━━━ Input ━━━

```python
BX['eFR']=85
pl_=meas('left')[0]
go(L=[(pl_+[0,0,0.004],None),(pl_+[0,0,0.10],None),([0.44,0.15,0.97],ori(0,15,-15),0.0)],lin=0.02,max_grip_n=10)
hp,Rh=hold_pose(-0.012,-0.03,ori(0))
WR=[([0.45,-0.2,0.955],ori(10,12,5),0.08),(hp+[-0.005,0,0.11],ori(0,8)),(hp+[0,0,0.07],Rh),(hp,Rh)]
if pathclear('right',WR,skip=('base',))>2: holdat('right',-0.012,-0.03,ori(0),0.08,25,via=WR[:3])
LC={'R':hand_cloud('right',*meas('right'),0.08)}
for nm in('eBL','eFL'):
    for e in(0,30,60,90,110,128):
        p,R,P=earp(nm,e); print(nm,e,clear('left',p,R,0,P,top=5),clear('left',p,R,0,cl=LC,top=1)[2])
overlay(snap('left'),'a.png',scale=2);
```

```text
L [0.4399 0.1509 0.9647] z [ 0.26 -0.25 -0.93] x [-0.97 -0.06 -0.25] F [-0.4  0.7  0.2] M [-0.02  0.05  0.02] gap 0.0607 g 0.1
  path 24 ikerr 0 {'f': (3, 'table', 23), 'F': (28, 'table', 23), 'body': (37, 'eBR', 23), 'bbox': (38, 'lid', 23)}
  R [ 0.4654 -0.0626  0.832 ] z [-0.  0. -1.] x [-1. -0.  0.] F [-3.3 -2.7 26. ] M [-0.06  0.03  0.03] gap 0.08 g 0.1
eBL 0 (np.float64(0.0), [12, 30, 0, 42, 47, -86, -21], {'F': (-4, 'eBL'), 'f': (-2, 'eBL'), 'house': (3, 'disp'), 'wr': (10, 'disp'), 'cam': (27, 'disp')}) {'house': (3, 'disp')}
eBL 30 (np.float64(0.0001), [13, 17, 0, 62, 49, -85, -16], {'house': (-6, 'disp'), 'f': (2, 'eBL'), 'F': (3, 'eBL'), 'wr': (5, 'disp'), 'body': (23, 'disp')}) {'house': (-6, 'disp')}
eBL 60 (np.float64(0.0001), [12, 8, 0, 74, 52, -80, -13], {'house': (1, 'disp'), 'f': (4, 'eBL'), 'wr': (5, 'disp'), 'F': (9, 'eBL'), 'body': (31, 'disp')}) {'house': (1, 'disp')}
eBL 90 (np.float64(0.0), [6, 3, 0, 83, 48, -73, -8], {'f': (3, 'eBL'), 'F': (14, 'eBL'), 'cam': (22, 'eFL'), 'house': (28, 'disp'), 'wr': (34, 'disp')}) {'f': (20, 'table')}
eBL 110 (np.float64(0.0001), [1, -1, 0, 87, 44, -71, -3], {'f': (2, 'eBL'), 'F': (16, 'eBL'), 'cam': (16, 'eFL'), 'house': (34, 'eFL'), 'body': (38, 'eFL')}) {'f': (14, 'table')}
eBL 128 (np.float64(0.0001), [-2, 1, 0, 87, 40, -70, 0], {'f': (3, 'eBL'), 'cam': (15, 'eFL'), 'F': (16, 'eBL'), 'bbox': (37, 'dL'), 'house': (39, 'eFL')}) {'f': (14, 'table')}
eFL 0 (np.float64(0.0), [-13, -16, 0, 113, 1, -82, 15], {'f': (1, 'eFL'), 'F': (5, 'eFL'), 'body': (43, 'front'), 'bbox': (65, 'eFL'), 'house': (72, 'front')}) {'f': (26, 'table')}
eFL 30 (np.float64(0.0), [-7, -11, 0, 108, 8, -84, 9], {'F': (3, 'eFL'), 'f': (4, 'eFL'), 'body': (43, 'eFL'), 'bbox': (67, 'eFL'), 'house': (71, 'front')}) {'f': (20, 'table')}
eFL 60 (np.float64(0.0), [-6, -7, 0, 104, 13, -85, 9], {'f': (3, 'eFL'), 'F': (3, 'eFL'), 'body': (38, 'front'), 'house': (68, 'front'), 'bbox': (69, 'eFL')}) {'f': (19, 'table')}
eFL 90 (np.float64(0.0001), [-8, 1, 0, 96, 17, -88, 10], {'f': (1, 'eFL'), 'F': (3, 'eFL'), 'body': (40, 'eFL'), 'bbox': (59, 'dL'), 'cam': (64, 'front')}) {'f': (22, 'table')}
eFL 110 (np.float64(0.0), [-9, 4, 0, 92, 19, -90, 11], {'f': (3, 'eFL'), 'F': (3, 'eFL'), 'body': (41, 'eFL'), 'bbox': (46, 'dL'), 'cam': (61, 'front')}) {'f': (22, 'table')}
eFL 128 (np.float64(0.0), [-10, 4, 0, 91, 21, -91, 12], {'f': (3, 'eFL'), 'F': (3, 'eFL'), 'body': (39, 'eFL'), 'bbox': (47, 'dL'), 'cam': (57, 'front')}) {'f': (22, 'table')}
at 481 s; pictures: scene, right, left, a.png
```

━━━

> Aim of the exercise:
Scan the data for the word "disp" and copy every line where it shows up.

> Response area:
eBL 0 (np.float64(0.0), [12, 30, 0, 42, 47, -86, -21], {'F': (-4, 'eBL'), 'f': (-2, 'eBL'), 'house': (3, 'disp'), 'wr': (10, 'disp'), 'cam': (27, 'disp')}) {'house': (3, 'disp')}
eBL 30 (np.float64(0.0001), [13, 17, 0, 62, 49, -85, -16], {'house': (-6, 'disp'), 'f': (2, 'eBL'), 'F': (3, 'eBL'), 'wr': (5, 'disp'), 'body': (23, 'disp')}) {'house': (-6, 'disp')}
eBL 60 (np.float64(0.0001), [12, 8, 0, 74, 52, -80, -13], {'house': (1, 'disp'), 'f': (4, 'eBL'), 'wr': (5, 'disp'), 'F': (9, 'eBL'), 'body': (31, 'disp')}) {'house': (1, 'disp')}
eBL 90 (np.float64(0.0), [6, 3, 0, 83, 48, -73, -8], {'f': (3, 'eBL'), 'F': (14, 'eBL'), 'cam': (22, 'eFL'), 'house': (28, 'disp'), 'wr': (34, 'disp')}) {'f': (20, 'table')}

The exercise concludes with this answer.